Preferred stocks occupy a unique space in the world of investments. They combine characteristics of both stocks and bonds, making them an attractive choice for investors seeking a balance between income and stability. Preferred stock exchange-traded funds (ETFs) provide a convenient way to access this asset class, offering diversification and liquidity. In this article, we will explore five preferred stock ETFs known for their capacity to deliver high and stable dividend income.
- iShares Preferred and Income Securities ETF (PFF)
The iShares Preferred and Income Securities ETF (PFF) is one of the largest and most popular preferred stock ETFs. It tracks the ICE BofA US Preferred Stock Index and offers exposure to a diversified portfolio of U.S. preferred stocks. PFF is known for its consistent dividend payments and ample liquidity, making it an ideal choice for income-oriented investors.
- Invesco Preferred ETF (PGX)
The Invesco Preferred ETF (PGX) seeks to track the ICE Exchange-Listed Preferred & Hybrid Securities Index. PGX is known for its focus on investment-grade preferred stocks, providing a level of credit quality and stability. Investors appreciate PGX for its steady income stream, and it is often considered for long-term income strategies.
- Global X SuperIncome Preferred ETF (SPFF)
The Global X SuperIncome Preferred ETF (SPFF) takes a different approach by offering a diversified portfolio of preferred stocks from both the U.S. and international markets. This global perspective provides investors with an opportunity to enhance diversification and capture higher yields. SPFF’s income potential makes it an attractive choice for income-focused portfolios.
- Invesco Financial Preferred ETF (PGF)
The Invesco Financial Preferred ETF (PGF) is a sector-specific ETF focusing on preferred stocks within the financial industry. It tracks the ICE Exchange-Listed Preferred & Hybrid Securities Ex-Financials Index. Investors who believe in the financial sector’s stability and growth prospects may find PGF an appealing choice for preferred stock exposure.
- Principal Spectrum Preferred Securities Active ETF (PREF)
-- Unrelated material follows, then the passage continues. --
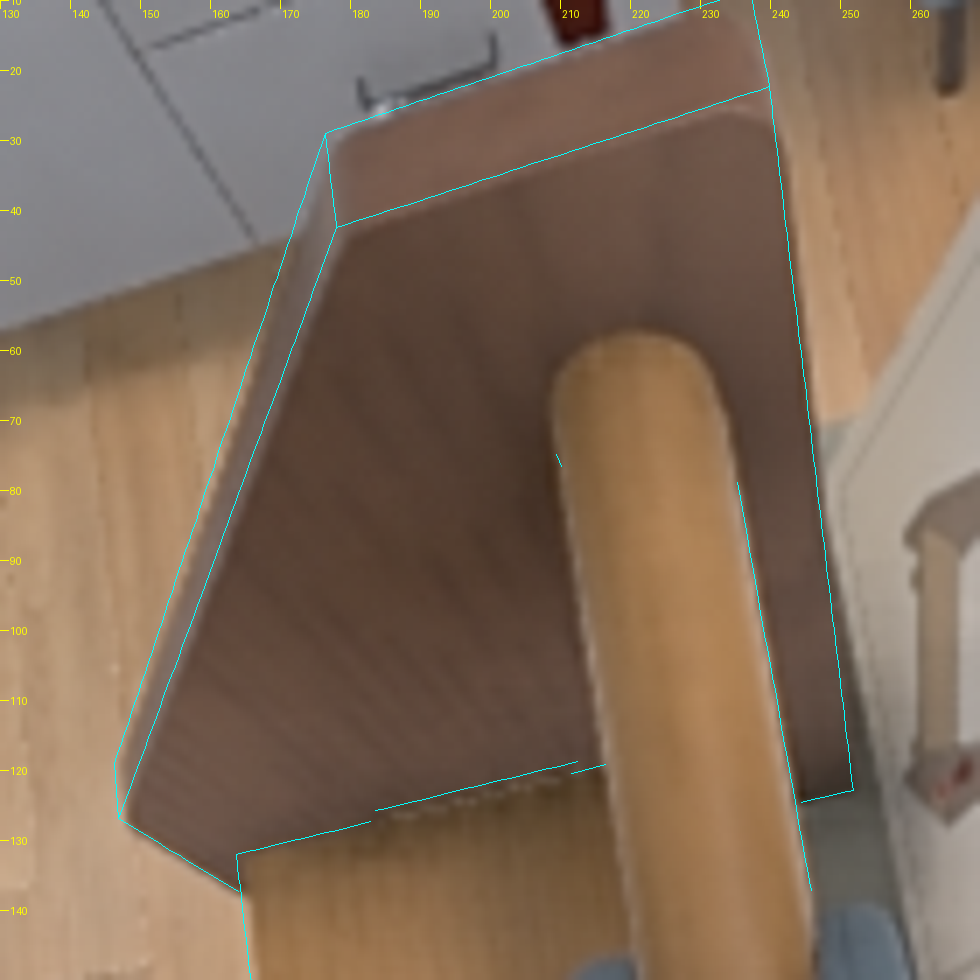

The Principal Spectrum Preferred Securities Active ETF (PREF) is an actively managed ETF, which means that a portfolio manager selects preferred stocks based on their analysis. PREF aims to provide investors with high income potential while actively managing credit and interest rate risk. This active approach may be suitable for those who want professional management of their preferred stock investments.
Key Considerations for Preferred Stock ETFs
When evaluating preferred stock ETFs, consider the following factors:
Yield: Assess the ETF’s current yield, which represents the annual income generated by the portfolio. Different preferred stock ETFs may offer varying levels of yield.
Credit Quality: Preferred stocks come in different credit quality categories, from investment grade to speculative. Check the credit quality of the holdings to match your risk tolerance.
Liquidity: Ensure the ETF is sufficiently liquid, meaning that it can be traded without significantly impacting the market price. High liquidity is particularly important for preferred stock ETFs.
Expense Ratio: Lower expense ratios can improve overall returns by reducing the costs associated with the ETF.
Diversification: Evaluate the ETF’s holdings to ensure it offers diversification across various sectors and issuers.
Active vs. Passive: Decide whether you prefer an actively managed or passively managed ETF, depending on your investment approach.
Preferred stock ETFs are an attractive option for investors seeking a balance between high dividend income and portfolio stability. These ETFs offer diversification, liquidity, and professional management in some cases. By considering yield, credit quality, liquidity, expense ratios, and your preferred investment approach, you can select the preferred stock ETF that aligns with your income and investment objectives. These ETFs can play a valuable role in income-focused portfolios, offering a steady stream of dividends in today’s investment landscape.